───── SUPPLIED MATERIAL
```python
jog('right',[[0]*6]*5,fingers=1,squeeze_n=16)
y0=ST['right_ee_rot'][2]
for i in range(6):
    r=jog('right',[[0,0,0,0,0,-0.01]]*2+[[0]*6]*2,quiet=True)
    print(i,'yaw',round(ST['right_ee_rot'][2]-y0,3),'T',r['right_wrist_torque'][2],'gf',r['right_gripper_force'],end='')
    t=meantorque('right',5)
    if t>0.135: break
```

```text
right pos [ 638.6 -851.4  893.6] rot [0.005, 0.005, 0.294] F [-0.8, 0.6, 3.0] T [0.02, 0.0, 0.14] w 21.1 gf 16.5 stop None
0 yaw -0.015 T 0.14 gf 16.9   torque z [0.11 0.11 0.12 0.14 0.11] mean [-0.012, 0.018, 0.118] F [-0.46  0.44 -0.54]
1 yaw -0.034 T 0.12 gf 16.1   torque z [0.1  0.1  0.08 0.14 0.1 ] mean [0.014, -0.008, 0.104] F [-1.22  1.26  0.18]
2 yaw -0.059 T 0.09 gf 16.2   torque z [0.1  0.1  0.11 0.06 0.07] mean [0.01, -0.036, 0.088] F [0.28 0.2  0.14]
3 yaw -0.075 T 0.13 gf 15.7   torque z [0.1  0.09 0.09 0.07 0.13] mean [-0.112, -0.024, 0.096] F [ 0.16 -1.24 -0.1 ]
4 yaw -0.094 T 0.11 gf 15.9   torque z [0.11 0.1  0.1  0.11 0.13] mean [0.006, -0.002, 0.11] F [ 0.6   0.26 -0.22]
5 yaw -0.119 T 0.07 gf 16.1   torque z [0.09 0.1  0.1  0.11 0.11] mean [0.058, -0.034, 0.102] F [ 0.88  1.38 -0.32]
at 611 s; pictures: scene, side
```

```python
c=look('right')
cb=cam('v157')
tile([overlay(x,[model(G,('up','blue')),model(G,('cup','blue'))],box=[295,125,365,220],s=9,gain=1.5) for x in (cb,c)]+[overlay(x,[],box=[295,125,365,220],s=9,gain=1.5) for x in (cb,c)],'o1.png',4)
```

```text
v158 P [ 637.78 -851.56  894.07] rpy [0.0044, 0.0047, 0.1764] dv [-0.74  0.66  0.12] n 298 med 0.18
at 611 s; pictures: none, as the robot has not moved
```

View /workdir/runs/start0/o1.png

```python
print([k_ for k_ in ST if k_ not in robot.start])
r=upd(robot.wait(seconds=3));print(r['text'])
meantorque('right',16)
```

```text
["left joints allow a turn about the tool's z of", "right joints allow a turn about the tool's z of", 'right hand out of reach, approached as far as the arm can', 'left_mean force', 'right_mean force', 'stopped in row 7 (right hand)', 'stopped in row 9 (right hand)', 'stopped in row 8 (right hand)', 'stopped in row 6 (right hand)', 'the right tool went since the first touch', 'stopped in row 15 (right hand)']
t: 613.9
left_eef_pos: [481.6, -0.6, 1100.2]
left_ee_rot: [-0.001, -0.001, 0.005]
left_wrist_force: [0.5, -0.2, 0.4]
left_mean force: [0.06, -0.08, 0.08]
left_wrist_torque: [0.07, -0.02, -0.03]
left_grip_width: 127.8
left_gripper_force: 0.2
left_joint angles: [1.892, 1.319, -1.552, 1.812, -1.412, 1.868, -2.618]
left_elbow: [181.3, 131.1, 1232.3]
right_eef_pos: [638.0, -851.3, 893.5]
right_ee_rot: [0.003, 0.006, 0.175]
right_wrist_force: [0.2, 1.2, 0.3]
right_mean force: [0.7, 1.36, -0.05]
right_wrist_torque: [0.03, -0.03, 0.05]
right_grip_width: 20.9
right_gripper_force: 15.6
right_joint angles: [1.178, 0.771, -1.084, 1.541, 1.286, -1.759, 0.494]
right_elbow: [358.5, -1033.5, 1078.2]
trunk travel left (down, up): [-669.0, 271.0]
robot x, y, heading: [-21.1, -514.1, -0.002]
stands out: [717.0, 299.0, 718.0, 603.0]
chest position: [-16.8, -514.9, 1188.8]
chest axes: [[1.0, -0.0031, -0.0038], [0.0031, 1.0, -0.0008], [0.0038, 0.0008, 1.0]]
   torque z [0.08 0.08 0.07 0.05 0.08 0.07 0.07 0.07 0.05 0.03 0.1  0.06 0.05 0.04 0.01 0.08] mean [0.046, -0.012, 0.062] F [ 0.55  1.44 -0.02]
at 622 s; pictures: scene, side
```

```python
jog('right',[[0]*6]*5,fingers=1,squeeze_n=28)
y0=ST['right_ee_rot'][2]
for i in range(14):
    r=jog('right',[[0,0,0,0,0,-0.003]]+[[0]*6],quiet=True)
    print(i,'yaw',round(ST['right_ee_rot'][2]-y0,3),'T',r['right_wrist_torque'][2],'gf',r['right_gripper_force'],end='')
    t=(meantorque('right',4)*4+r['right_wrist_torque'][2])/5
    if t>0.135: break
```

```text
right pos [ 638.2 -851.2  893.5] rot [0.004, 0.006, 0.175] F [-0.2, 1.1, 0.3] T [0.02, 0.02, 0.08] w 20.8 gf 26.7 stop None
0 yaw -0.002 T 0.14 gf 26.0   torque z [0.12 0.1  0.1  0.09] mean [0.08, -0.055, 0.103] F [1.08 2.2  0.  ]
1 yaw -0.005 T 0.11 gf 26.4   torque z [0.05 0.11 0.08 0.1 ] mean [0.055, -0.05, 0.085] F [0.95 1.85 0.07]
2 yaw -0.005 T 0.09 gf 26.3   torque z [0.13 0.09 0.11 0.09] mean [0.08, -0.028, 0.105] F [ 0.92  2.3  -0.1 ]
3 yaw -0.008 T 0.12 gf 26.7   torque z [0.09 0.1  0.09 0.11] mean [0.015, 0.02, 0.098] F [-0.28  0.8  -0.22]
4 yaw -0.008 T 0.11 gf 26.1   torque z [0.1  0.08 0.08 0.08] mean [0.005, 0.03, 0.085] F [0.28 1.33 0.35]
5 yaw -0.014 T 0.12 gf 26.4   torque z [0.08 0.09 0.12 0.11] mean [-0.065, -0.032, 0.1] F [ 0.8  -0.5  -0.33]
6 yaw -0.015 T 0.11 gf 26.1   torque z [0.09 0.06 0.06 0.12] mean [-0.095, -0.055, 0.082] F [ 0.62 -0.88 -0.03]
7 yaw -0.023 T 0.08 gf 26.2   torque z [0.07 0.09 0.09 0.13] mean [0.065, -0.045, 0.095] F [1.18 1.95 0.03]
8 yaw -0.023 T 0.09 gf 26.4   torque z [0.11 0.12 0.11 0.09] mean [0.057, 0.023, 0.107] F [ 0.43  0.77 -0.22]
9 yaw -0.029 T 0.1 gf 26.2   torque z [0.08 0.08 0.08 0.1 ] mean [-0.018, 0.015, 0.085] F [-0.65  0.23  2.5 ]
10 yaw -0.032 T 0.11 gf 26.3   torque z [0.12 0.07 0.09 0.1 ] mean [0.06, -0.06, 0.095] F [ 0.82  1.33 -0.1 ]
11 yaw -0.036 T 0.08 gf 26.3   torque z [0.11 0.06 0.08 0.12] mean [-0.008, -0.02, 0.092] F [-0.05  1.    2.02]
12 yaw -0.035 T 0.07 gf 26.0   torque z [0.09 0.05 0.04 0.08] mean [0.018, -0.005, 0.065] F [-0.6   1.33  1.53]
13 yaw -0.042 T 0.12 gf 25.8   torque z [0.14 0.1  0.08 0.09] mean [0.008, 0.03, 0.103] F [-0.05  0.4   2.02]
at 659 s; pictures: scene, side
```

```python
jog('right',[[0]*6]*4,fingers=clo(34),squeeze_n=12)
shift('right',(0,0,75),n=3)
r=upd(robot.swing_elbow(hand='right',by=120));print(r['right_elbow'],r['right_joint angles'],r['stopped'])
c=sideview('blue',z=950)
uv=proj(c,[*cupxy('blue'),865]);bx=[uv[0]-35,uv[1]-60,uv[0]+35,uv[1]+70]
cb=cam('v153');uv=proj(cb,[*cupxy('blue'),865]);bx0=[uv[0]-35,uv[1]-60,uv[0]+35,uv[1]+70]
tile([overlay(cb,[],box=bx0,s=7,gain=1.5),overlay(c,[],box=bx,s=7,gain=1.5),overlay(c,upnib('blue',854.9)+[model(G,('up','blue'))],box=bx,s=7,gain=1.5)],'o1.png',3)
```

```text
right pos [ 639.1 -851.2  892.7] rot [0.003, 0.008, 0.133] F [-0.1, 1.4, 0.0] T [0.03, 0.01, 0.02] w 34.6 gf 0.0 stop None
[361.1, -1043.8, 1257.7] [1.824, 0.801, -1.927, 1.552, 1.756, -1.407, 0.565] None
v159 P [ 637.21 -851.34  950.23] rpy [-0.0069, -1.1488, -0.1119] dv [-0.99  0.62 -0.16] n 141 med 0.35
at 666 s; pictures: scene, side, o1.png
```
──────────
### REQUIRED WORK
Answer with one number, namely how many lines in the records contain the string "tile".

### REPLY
2